Question

a R b if $1+ab>0$ . what type of relation it is.

Answer 1

Hint: First observe the relation given in question. Find all the properties related to the relation. Try to substitute values or variables to check their properties. Try to use the definition of Reflexive, transitive, symmetries, Antisymmetry. First and the foremost thing to do is use the definition of relation and say that the given relation satisfies all the conditions needed for it to be a relation. Next see the range on which relation is defined. While checking properties, substitute the elements only which satisfy the range given in the question.
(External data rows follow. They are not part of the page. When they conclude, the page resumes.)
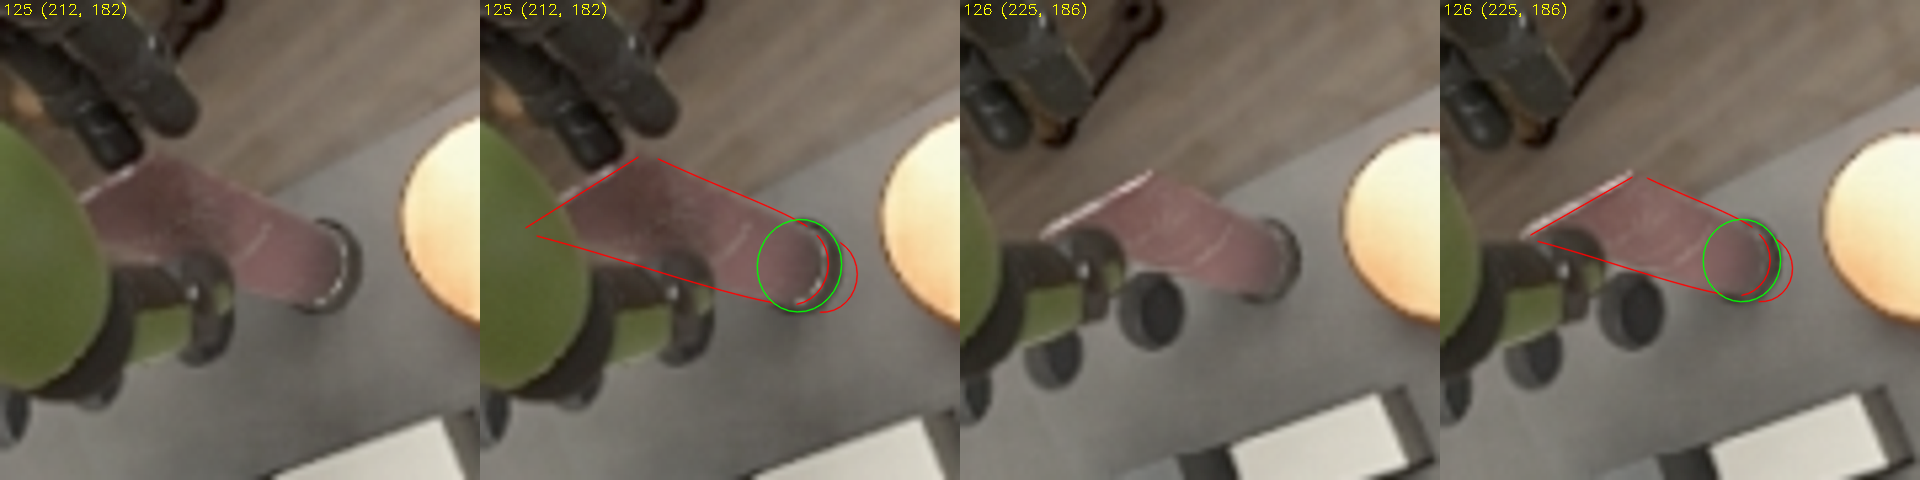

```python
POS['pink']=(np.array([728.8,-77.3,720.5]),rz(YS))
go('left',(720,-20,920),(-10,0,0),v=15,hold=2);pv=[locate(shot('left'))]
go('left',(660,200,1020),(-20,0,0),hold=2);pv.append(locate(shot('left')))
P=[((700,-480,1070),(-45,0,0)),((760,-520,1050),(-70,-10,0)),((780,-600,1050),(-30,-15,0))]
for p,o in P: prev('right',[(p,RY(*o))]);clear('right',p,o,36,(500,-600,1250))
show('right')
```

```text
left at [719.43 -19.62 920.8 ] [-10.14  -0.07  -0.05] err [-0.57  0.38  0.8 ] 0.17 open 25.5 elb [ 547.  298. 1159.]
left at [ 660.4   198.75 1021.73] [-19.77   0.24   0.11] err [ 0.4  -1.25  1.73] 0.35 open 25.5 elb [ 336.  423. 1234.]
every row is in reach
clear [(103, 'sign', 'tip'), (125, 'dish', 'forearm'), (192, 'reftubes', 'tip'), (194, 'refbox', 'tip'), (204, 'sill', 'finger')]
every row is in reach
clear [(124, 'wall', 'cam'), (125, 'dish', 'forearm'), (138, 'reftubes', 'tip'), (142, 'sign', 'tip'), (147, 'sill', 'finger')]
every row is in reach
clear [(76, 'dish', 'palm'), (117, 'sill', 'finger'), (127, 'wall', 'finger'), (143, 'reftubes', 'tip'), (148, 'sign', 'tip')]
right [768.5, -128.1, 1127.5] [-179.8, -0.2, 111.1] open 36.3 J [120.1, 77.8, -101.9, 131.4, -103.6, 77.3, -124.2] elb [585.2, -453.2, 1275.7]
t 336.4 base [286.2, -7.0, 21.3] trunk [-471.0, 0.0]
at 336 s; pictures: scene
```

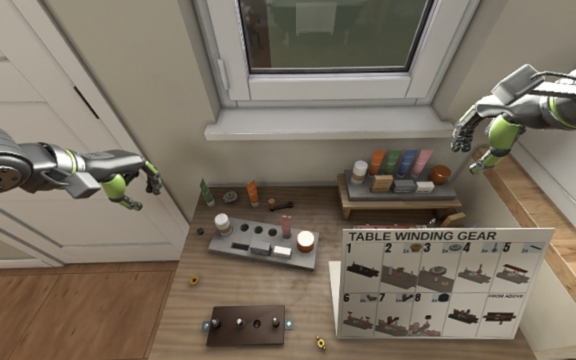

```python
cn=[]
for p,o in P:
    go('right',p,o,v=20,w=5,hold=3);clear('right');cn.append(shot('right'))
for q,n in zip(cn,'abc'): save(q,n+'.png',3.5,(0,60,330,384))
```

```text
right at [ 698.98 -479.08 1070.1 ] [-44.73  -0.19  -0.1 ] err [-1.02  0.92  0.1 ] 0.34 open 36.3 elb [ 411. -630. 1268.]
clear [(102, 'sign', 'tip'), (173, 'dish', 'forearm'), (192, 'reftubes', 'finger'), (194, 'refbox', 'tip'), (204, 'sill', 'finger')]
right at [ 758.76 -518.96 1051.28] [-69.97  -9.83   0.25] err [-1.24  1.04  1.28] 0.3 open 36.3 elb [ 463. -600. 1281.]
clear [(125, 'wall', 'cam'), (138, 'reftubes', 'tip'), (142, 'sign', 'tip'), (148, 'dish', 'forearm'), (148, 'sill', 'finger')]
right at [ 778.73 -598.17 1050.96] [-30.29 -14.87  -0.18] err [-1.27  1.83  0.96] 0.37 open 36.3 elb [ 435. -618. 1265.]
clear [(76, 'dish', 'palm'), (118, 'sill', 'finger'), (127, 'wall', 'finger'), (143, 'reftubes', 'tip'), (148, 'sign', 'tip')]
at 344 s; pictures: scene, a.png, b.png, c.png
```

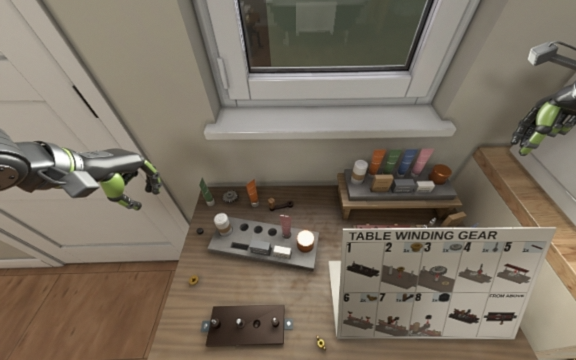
Complete step-by-step answer:

Relation:- the relations in math are also called a binary relation over set x, y is a subset of the Cartesian product of the sets x, y, that is the relation contains the elements of the set of $x\times y$ .
$x\times y$, is a set of ordered pairs consisting of element x in X and y in Y. It encodes the information, (x, y) will be relation set if and only if x is related to the elementary in the relation properly again.
Reflexive Relation: A relation R is said to be reflexive, if a is an element in the range. If the pair (a, a) belongs to relation then relation is reflexive. In other words, if a is related to itself by given relation then relation is reflexive.
Symmetric Relation: A relation R is said to symmetric, if a, b are elements in the range. If the pair (a, b) belongs to relation the (b, a) must belong to relation. In other words if a is related to b, then b must also be related to a for a relation to be symmetric.
Transitive Relation: If (a, b) belongs to relation and (b, c) also belongs to the relation, then (a, c) must belong to relation to make it transitive.
Antisymmetric Relation: If (a, b) and (b, a) are given belong to relation, then a must be equal to b to make the relation as anti symmetric then it is an equivalence relation.
Given relation in the question is given by (items of a, b):
a R b if $1+ab>0$.
Case-1: Checking whether R is reflexive relation.
So, if $a=b$ .
By substituting $a=b=k$ in the relation, we get it as $1+{{a}^{2}}$ .
By basic knowledge we know ${{a}^{2}}>0$ So, $1+{{a}^{2}}>0$ .
So, relation is reflexive.
Case-2: checking whether R is symmetric.
If a, b belong to R. Then $1+ab>0$ .
Now, by substituting b, a we get $1+ba$ . We know that $ab=ba$ . So, $1+ba>0$ .
So, the relation is symmetric.
Case-3: Checking whether Relation is transitive.
So, we have $1+ab>0,1+bc>0$ as (a, b); (b, c) belongs to the relation.
By these we cannot say (a, c) belongs. Because we disprove it by example.
Take $a=-6$ $b=-1$ $c=\dfrac{1}{3}$
$\begin{align}
  & a.b\Rightarrow 1+ab=1+67>0 \\
 & b,c\Rightarrow 1-\dfrac{1}{3}=\dfrac{2}{3}>0 \\
\end{align}$
Now, if we substitute a,c $1+ac=1-2=-1$ .
So, it is not transitive.
Relation is Reflexive, symmetric.

Note: Be careful while getting transitive relation as many students confuse and think that the relation is transitive but it is not. While checking symmetric take $ab=ba$ condition only if a, b are numbers. Here they are numbers. So, you can take it. But in case of matrices you must not take it.